Oral Presentation Society for Freshwater Science 2026 Annual Meeting

Context matters: how riparian forest restoration and landscape resilience shape water quality in headwater streams (136082)

João Miguel Merces Bega 1 , Giulia Domingues Pedro 1 , Bruno Moreira Felippe 1 , Paula Caroline dos Reis Oliveira 1 , Ricardo Taniwaki 2 , Solange Filoso 3 , Davi Gasparini Fernandes Cunha 4 , Silvio Frosini de Barros Ferraz 1
  1. Forest Sciences, University of São Paulo, Piracicaba, São Paulo, Brazil
  2. Center for Engineering, Modeling and Applied Social Sciences, Federal University of ABC, São Paulo, Brazil
  3. University of Maryland Center for Environmental Science, Cambridge, Maryland, United States
  4. Hydraulic Engineering and Sanitation, University of São Paulo, São Carlos, São Paulo, Brazil

Forest restoration has been widely promoted as a nature-based solution to protect water quality by reducing nutrient and sediment inputs to streams.

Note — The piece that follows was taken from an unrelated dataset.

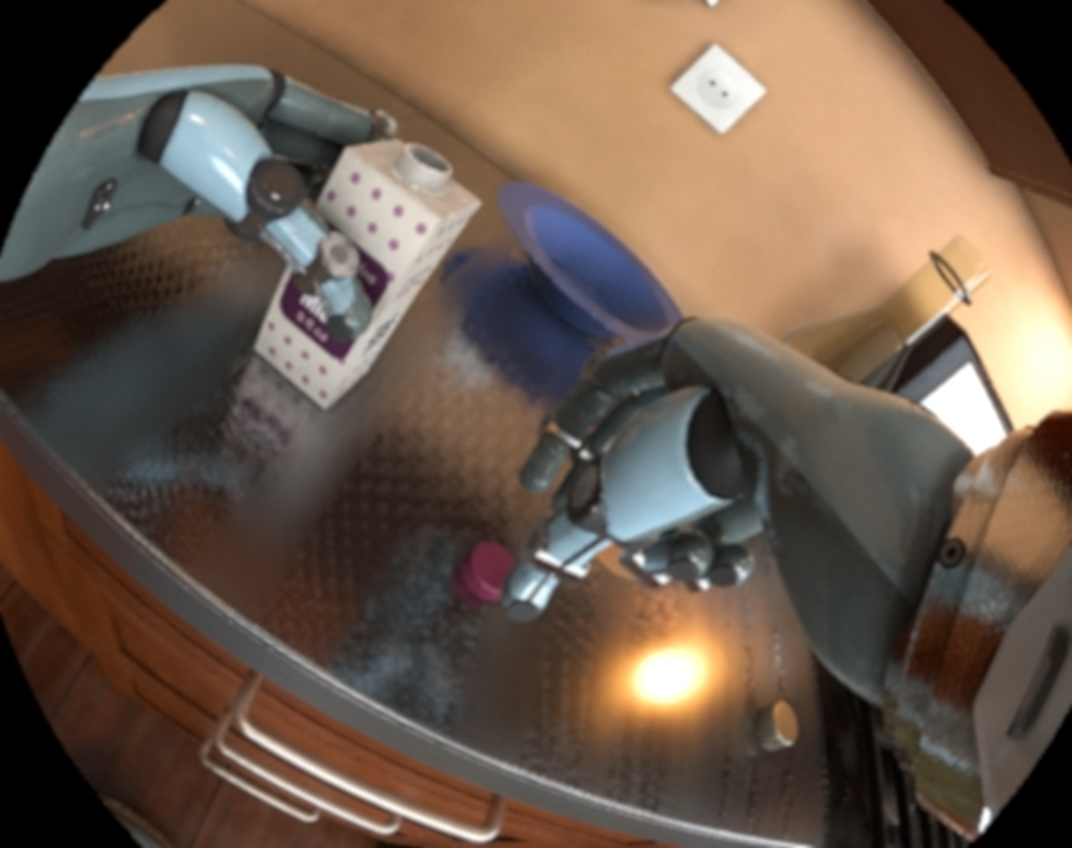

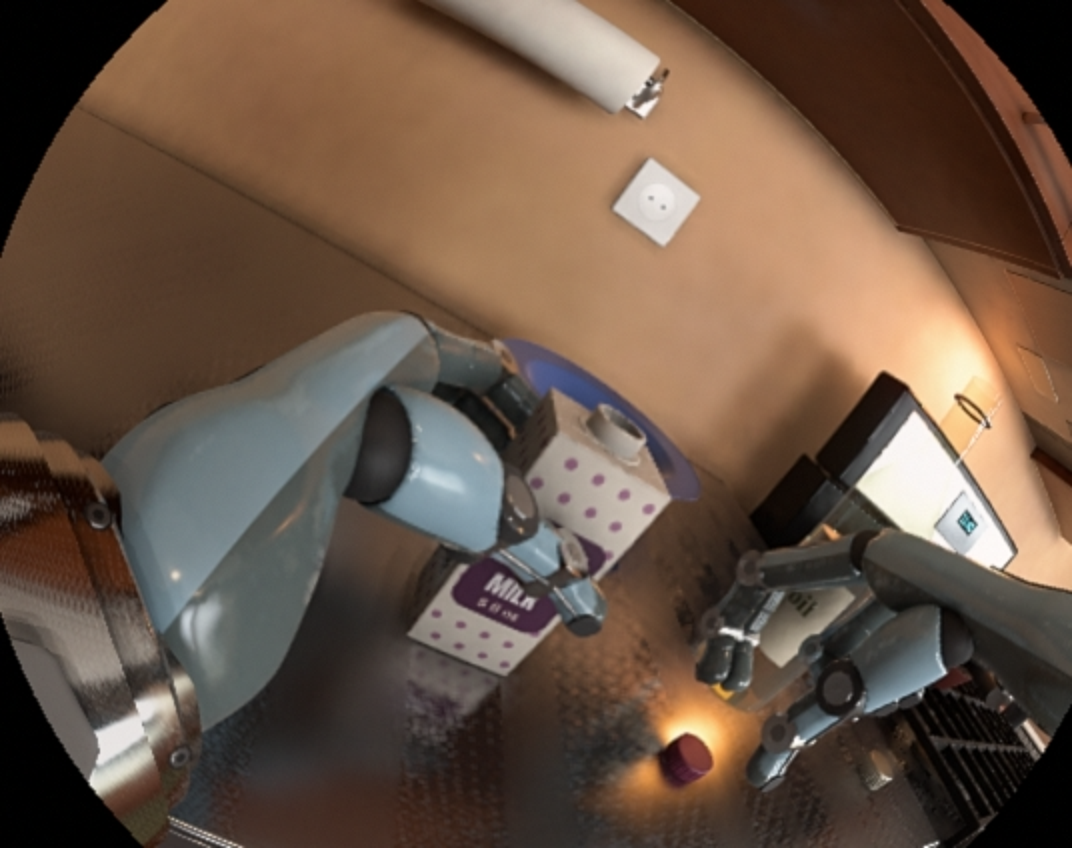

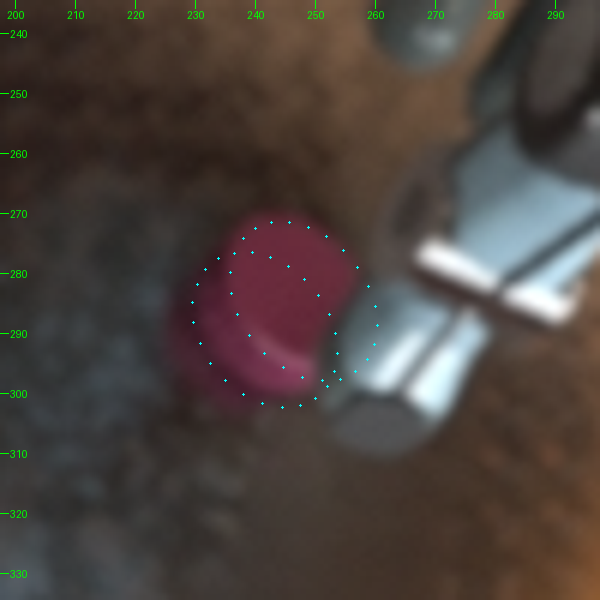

Nevertheless, the magnitude over which restored riparian forest functions as an effective buffer, resulting in lower in-stream concentrations and reduced pollutant exports, remain poorly constrained, particularly across landscapes with contrasting disturbance histories. Here, we assessed how different stages of riparian vegetation influence stream water quality and in-stream pollutant exports across headwater catchments spanning a gradient of ecological conditions in two contrasting environments: one with low ecological resilience shaped by intensive agricultural practices, and another with high resilience, characterized by lower historical disturbance and greater landscape connectivity. Across these environments, we sampled a total of fifty-seven catchments (approximately thirty per environment) during the dry season of 2025 and the rainy season of 2026. Catchments were classified into four forest-cover classes according to the type and extent of vegetation cover: (i) catchments dominated by native forest remnants; (ii) pasture-dominated catchments with well-developed riparian buffers; (iii) pasture-dominated catchments with narrow riparian thicket buffers; and (iv) catchments largely covered by pastures. Stream water was sampled to determine concentrations of total dissolved carbon, dissolved organic carbon, dissolved inorganic carbon, total suspended solids, fixed and volatile suspended solids, total nitrogen, nitrite, nitrate, total phosphorus, and orthophosphate. Landscape metrics, including vegetation indices and land-use/land-cover composition, were derived using GIS at reach, riparian, and catchment scales. Stream discharge was measured using the pulsed release of a conservative solute, enabling the calculation of mass loads and the estimation of pollutant exports across multiple temporal scales. Our results provide novel, process-based insights into how riparian forest restoration stage and landscape context jointly regulate in-stream water quality and pollutant export in headwater systems. These findings offer actionable guidance for the design and prioritization of riparian restoration strategies aimed at improving water quality and reducing downstream pollutant delivery.